このような流れを受け、より包括的に子どもの性犯罪被害を防ぐために、日本版DBS制度を作ろうという声が高まったという。
「データベースや新法で前進はありましたが、どうしても縦割り行政で細切れの対応です。イギリスのように『子どもに関わる人全員』を対象にした包括的な制度が必要だという声がずっと上がっていたところに、ようやくこども家庭庁ができたのです」と話す。
塾講師によるわいせつ事件で逮捕者が出たように、子どもを性犯罪から守る意味では、やはり塾なども含めて義務対象を広げた方が望ましいという。
また、再犯を防ぐということは、ある意味で「加害者にとっても必要なもの」でもあると中野さんは指摘する。

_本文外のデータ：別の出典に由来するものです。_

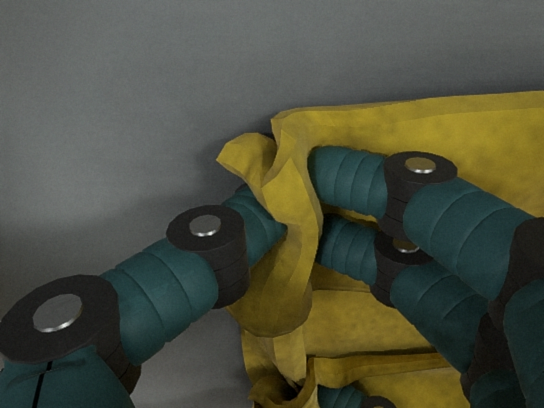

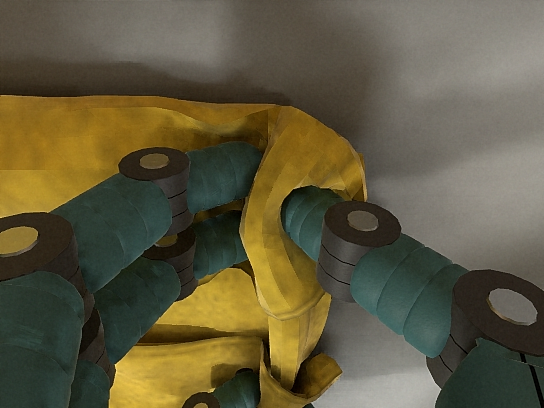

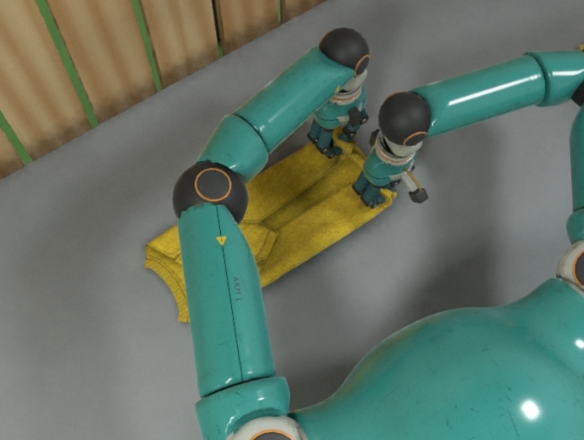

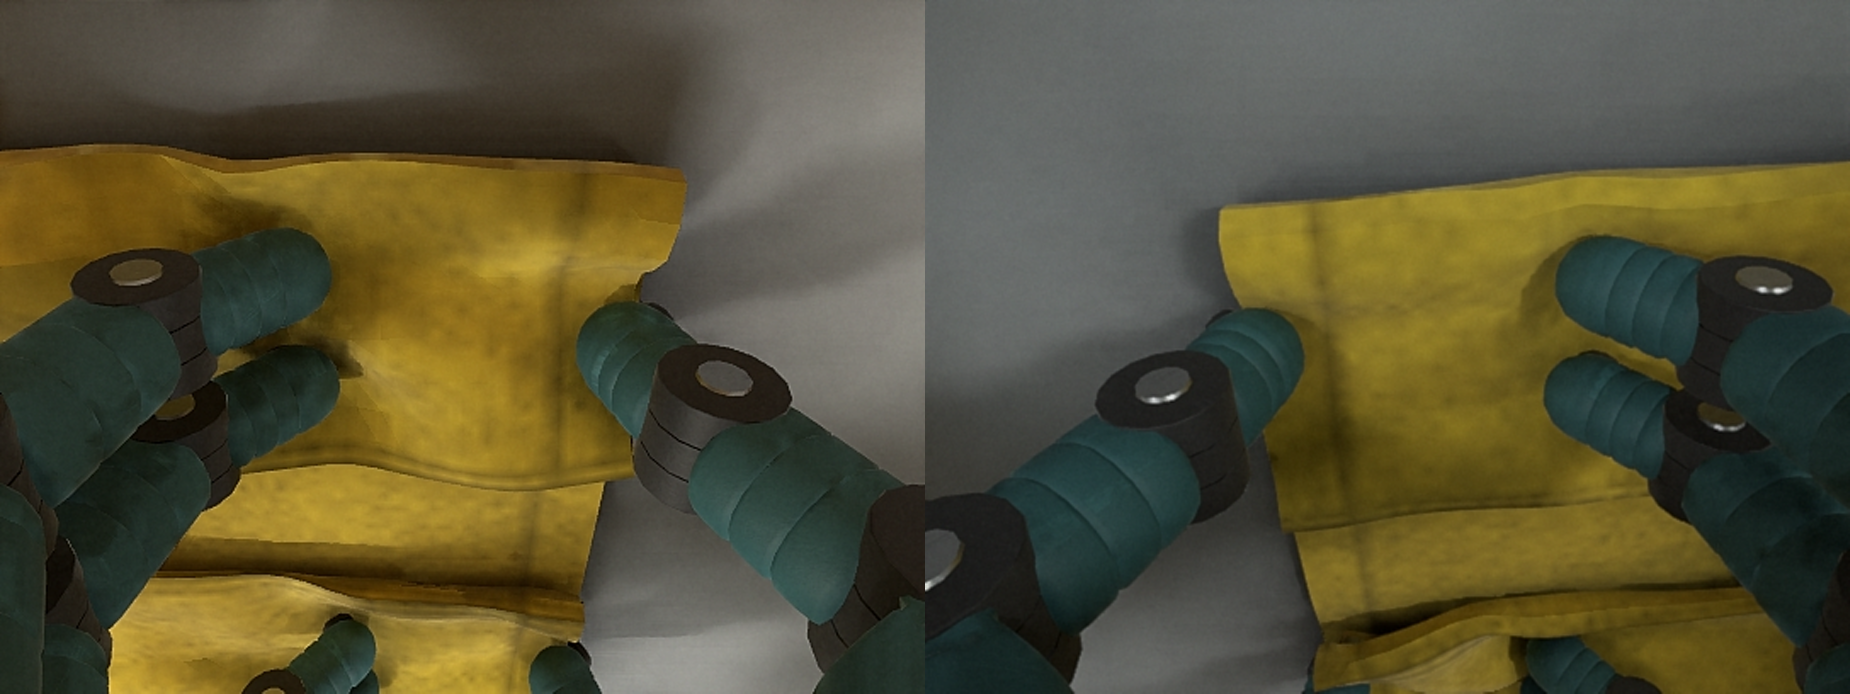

「性犯罪は依存症のようなものだと指摘する専門家もいます。依存症だと考えると、例えばアルコール依存の治療の一歩は、本人の周りにお酒がない環境に変えることです。性加害者にとっても、元々子どもとふれ合わない仕事をすれば犯罪を起こさずに済むという効果もあるんです」
初犯を防ぐために、何を注意すべきかを示す「ガイドライン」を
ただ、DBSはあくまで再犯を防止するものだ。中野さんは初犯を起こさせない仕組みも必要だという。

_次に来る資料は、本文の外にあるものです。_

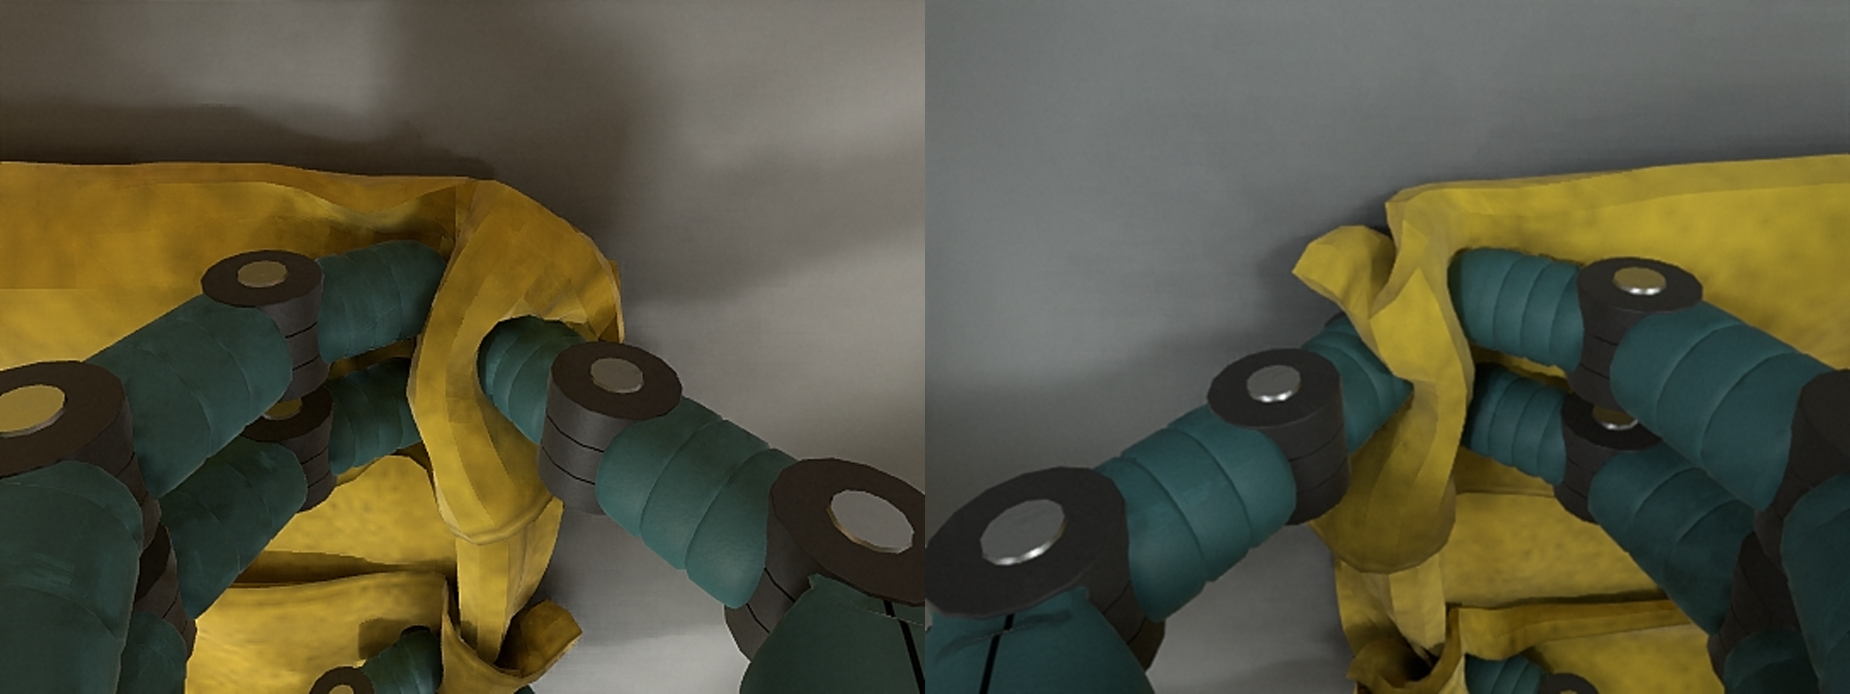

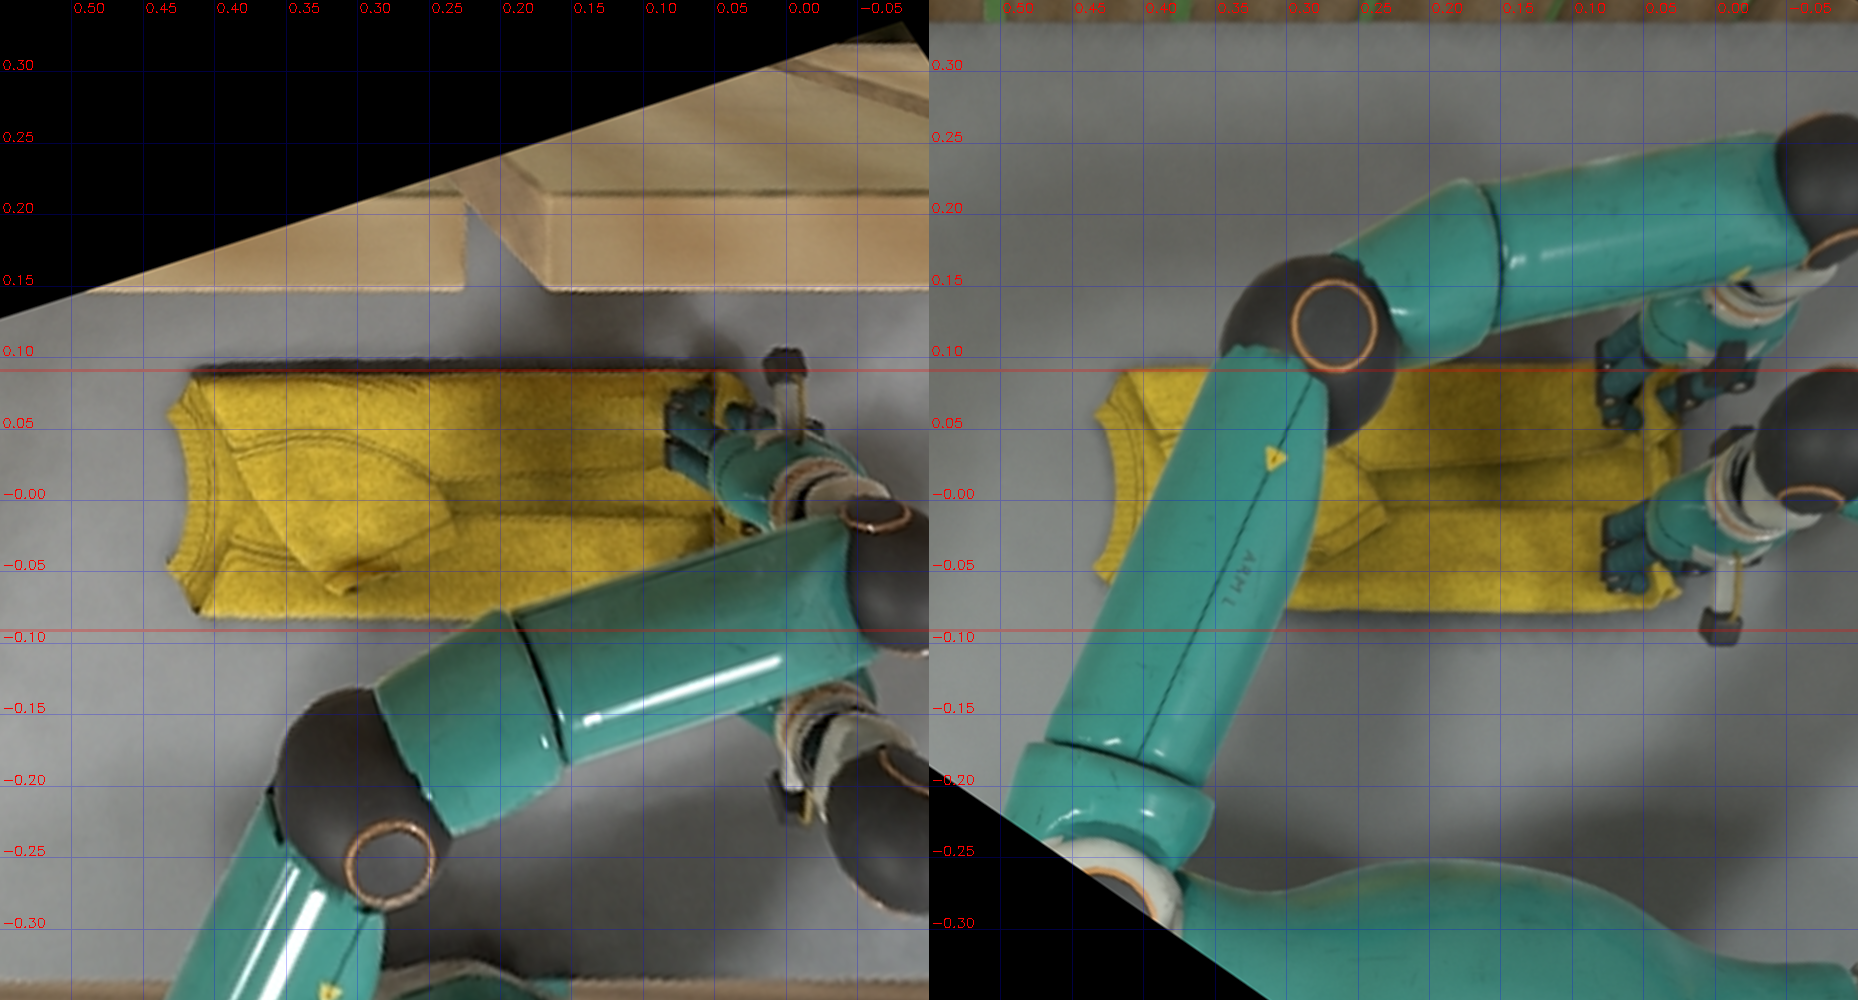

「学校や保育園などだけでなく、ボランティア活動、キャンプ、ワークショップなど、子どもが参加したり子どもを預かったりして行われるイベントはいろいろあります。でもそういう場で子どもを守るための基準は、どこにも示されていないのが実情です」
登録や届け出が必要でないイベントはたくさんあるうえ、子どもを相手にするにはスタッフの数が必要なので、大学生のボランティアなどが重宝されるのだという。「でも、そのスタッフが何か問題を起こしたときに誰の責任になるかなどはあいまいなんです」
中野さんは密室に子どもと2人にならないことや、身体を触らないこと、連絡先を個人的に聞いたり、写真を撮らないなどの「ガイドライン」が必要だと話す。「性犯罪だけではなく、事故などに関しても注意喚起ができると思います」
ガイドラインは子どもたちが自ら身を守るためにも有益だという。
「最近、都内の学校で『先生たちはあなたの体に理由なく触りません、ふたりきりになるようなことはしません』などと書かれたお知らせが配られたんですが、とても良い試みだと思いました。そういったことが起きたときに、子ども自身が『おかしいんだ』と早めに気がつけるし、誰かほかの大人に相談できます」
中野さんは日本版DBSが、イギリスのように横断的にこどもに関わる仕事全てに適用されれば、「そもそも子どもに関わるイベントに登録制にして、そのときにガイドラインを見せる、研修をするといったことを課すなど、再犯を防ぐだけではなく、初犯の防止に応用できるのではないでしょうか」と話す。